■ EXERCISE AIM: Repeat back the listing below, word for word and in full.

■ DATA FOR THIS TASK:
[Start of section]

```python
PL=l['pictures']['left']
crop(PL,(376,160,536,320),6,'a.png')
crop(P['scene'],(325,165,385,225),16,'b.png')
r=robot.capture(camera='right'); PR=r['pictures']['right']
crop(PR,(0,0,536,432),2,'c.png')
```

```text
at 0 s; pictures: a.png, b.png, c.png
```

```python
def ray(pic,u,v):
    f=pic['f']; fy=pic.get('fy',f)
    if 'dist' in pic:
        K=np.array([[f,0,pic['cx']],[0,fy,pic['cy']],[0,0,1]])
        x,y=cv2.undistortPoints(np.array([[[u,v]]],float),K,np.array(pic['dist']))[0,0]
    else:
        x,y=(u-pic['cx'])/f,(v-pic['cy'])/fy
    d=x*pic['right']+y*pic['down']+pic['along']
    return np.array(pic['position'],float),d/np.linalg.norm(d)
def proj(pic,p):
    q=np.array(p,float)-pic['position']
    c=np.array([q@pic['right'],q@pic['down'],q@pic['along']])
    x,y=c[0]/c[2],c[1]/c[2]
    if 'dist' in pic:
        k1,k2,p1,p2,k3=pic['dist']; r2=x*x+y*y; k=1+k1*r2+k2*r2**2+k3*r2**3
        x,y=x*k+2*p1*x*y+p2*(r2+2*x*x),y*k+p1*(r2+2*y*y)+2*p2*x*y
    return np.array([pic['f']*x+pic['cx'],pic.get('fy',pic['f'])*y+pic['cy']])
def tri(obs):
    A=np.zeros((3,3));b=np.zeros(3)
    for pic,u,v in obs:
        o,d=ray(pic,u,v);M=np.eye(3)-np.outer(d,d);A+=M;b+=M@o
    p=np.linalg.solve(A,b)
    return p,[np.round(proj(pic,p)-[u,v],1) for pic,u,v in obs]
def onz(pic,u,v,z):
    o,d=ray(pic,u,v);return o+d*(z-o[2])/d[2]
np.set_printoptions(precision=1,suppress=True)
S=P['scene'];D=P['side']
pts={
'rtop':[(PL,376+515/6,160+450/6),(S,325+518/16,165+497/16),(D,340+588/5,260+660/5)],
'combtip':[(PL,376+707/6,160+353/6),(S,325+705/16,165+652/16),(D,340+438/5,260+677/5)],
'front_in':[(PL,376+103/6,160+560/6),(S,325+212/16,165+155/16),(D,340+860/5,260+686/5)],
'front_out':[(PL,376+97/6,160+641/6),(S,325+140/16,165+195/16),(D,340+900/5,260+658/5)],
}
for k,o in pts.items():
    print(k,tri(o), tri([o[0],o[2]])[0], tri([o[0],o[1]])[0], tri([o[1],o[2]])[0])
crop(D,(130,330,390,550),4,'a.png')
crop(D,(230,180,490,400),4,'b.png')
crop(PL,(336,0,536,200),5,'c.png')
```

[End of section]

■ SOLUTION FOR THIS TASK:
```python
PL=l['pictures']['left']
crop(PL,(376,160,536,320),6,'a.png')
crop(P['scene'],(325,165,385,225),16,'b.png')
r=robot.capture(camera='right'); PR=r['pictures']['right']
crop(PR,(0,0,536,432),2,'c.png')
```

```text
at 0 s; pictures: a.png, b.png, c.png
```

```python
def ray(pic,u,v):
    f=pic['f']; fy=pic.get('fy',f)
    if 'dist' in pic:
        K=np.array([[f,0,pic['cx']],[0,fy,pic['cy']],[0,0,1]])
        x,y=cv2.undistortPoints(np.array([[[u,v]]],float),K,np.array(pic['dist']))[0,0]
    else:
        x,y=(u-pic['cx'])/f,(v-pic['cy'])/fy
    d=x*pic['right']+y*pic['down']+pic['along']
    return np.array(pic['position'],float),d/np.linalg.norm(d)
def proj(pic,p):
    q=np.array(p,float)-pic['position']
    c=np.array([q@pic['right'],q@pic['down'],q@pic['along']])
    x,y=c[0]/c[2],c[1]/c[2]
    if 'dist' in pic:
        k1,k2,p1,p2,k3=pic['dist']; r2=x*x+y*y; k=1+k1*r2+k2*r2**2+k3*r2**3
        x,y=x*k+2*p1*x*y+p2*(r2+2*x*x),y*k+p1*(r2+2*y*y)+2*p2*x*y
    return np.array([pic['f']*x+pic['cx'],pic.get('fy',pic['f'])*y+pic['cy']])
def tri(obs):
    A=np.zeros((3,3));b=np.zeros(3)
    for pic,u,v in obs:
        o,d=ray(pic,u,v);M=np.eye(3)-np.outer(d,d);A+=M;b+=M@o
    p=np.linalg.solve(A,b)
    return p,[np.round(proj(pic,p)-[u,v],1) for pic,u,v in obs]
def onz(pic,u,v,z):
    o,d=ray(pic,u,v);return o+d*(z-o[2])/d[2]
np.set_printoptions(precision=1,suppress=True)
S=P['scene'];D=P['side']
pts={
'rtop':[(PL,376+515/6,160+450/6),(S,325+518/16,165+497/16),(D,340+588/5,260+660/5)],
'combtip':[(PL,376+707/6,160+353/6),(S,325+705/16,165+652/16),(D,340+438/5,260+677/5)],
'front_in':[(PL,376+103/6,160+560/6),(S,325+212/16,165+155/16),(D,340+860/5,260+686/5)],
'front_out':[(PL,376+97/6,160+641/6),(S,325+140/16,165+195/16),(D,340+900/5,260+658/5)],
}
for k,o in pts.items():
    print(k,tri(o), tri([o[0],o[2]])[0], tri([o[0],o[1]])[0], tri([o[1],o[2]])[0])
crop(D,(130,330,390,550),4,'a.png')
crop(D,(230,180,490,400),4,'b.png')
crop(PL,(336,0,536,200),5,'c.png')
```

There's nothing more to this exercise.